Canadian horror film series

Prom Night is a Canadian slasher media franchise consisting of five feature films, the first four of which are centered around events at the fictional Hamilton High School. The first film, Prom Night (1980), is a slasher film directed by Paul Lynch and produced by Peter R. Simpson, focusing on teenagers being stalked and murdered by a masked killer at their prom. The film was a box-office success, grossing nearly $15 million. The following sequel, Hello Mary Lou: Prom Night II (1987), was envisioned as a standalone film, but producer Simpson and his company, Simcom, refitted it as a sequel to the original Prom Night. Hello Mary Lou: Prom Night II, a supernatural-themed slasher film, introduced the character of Mary Lou Maloney, a vengeful young woman who died on her prom night in 1957; its only connection to the first film was that both films take place in the same high school.

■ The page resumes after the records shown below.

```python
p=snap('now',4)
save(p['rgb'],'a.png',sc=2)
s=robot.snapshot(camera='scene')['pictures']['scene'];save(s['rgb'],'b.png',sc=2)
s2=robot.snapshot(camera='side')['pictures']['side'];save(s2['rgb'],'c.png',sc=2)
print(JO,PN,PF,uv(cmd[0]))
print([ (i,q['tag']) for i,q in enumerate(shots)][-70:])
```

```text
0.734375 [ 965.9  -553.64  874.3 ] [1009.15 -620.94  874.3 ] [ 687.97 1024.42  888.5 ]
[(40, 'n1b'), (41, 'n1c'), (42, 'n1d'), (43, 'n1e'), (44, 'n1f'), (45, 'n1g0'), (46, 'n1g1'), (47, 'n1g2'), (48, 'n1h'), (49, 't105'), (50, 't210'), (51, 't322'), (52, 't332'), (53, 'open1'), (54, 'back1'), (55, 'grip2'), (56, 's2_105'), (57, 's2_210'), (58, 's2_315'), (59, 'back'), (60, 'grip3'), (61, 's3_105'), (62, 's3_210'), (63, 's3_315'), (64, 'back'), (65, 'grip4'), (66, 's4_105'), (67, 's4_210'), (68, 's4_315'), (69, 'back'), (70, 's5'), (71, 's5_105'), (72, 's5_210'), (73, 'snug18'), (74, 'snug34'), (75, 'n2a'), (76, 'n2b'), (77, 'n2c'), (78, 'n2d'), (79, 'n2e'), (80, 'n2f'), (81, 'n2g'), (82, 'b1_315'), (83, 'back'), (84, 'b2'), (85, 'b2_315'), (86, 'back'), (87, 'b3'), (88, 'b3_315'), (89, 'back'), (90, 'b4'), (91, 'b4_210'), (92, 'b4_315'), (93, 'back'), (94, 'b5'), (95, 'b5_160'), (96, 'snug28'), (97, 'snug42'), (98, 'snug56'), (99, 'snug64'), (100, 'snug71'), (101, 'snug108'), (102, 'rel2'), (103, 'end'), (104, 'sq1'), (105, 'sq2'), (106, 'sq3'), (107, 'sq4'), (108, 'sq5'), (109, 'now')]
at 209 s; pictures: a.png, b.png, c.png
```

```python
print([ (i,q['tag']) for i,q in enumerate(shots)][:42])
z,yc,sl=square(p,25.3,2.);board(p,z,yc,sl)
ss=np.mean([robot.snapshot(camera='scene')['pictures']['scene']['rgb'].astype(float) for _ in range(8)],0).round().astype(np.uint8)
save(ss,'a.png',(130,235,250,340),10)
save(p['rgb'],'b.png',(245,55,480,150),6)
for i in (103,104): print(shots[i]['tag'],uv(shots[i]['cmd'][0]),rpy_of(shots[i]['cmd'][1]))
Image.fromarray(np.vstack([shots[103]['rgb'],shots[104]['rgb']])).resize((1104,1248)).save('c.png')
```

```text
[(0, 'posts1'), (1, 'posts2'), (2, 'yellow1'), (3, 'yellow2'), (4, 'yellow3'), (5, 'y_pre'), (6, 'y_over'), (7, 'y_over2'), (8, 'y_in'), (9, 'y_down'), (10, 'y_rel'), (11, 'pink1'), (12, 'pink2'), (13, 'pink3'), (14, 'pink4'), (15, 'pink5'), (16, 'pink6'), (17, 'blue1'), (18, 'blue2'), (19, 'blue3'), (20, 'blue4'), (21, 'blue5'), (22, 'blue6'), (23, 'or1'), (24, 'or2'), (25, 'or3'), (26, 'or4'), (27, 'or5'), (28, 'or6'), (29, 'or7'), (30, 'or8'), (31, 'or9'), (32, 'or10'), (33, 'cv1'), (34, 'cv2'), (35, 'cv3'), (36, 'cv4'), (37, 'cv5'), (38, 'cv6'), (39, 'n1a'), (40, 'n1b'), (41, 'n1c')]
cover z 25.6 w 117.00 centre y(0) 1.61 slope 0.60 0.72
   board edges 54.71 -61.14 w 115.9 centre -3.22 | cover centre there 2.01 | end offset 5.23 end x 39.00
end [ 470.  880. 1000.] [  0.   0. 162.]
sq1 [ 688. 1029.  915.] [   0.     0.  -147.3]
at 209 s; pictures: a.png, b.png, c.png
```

In 1990, a second sequel featuring Mary Lou Maloney, Prom Night III: The Last Kiss, was released. The fourth film, Prom Night IV: Deliver Us from Evil (1991), featured an entirely new plot, following a group of teenagers tormented by a possessed Catholic priest on their prom night. In 2008, Screen Gems released a reboot mainly based on the original film, also titled Prom Night.

==Films==

| Film | Release date | Director | Screenplay | Producer(s) | Distributor |
Original films
| Prom Night | July 18, 1980 | Paul Lynch | William Gray | Peter R. Simpson | Embassy Pictures |
| Hello Mary Lou: Prom Night II | October 16, 1987 | Bruce Pittman | Ron Oliver | The Samuel Goldwyn Company |
| Prom Night III: The Last Kiss | March 13, 1990 | Ron Oliver |  | Ilana Frank, Roy Sager | Norstar Releasing |
| Prom Night IV: Deliver Us from Evil | December 1991 (limited)/May 13, 1992 | Clay Borris | Richard Beattie | Roy Sager |
Reboot film
| Prom Night | April 11, 2008 | Nelson McCormick | J. S. Cardone | Neal H. Moritz, Toby Jaffe | Screen Gems |

===Prom Night (1980)===
In the original Prom Night, a group of children–Wendy, Jude, Kelly, and Nick—inadvertently kill a young girl named Robin during a game. They make a vow of silence, and a sex offender is ultimately blamed for her death. Six years later, Robin's elder sister, Kim (Jamie Lee Curtis) and her fraternal twin brother, Alex, are planning to attend her senior prom at Hamilton High School. The prom falls on the sixth anniversary of Robin's death. Kim's father, the school principal (Leslie Nielsen) grows frightened when the sex offender escapes from a psychiatric facility the day before the school prom. Wendy, Jude, Kelly, and Nick receive obscene phone calls the day of the prom, and Jude, Kelly, and Wendy are dispatched in various violent manners during the dance by a killer dressed in a ski mask. Meanwhile, Kim and Nick are crowned prom queen and king. While waiting backstage before the reveal, Lou, a bully, takes Nick's crown from him. The killer, mistaking Lou for Nick, decapitates him, and his head rolls across the stage. A panic ensues among the promgoers, and Nick and Kim battle with the killer on the dance floor. Kim hits him in the side of the head with the blunt edge of the axe, and the killer stumbles outside. Kim follows him, unmasking him as he collapses outside, only to see that it is her brother, Alex—Alex had witnessed Robin's death, and sought vengeance against those responsible. Alex dies in her arms.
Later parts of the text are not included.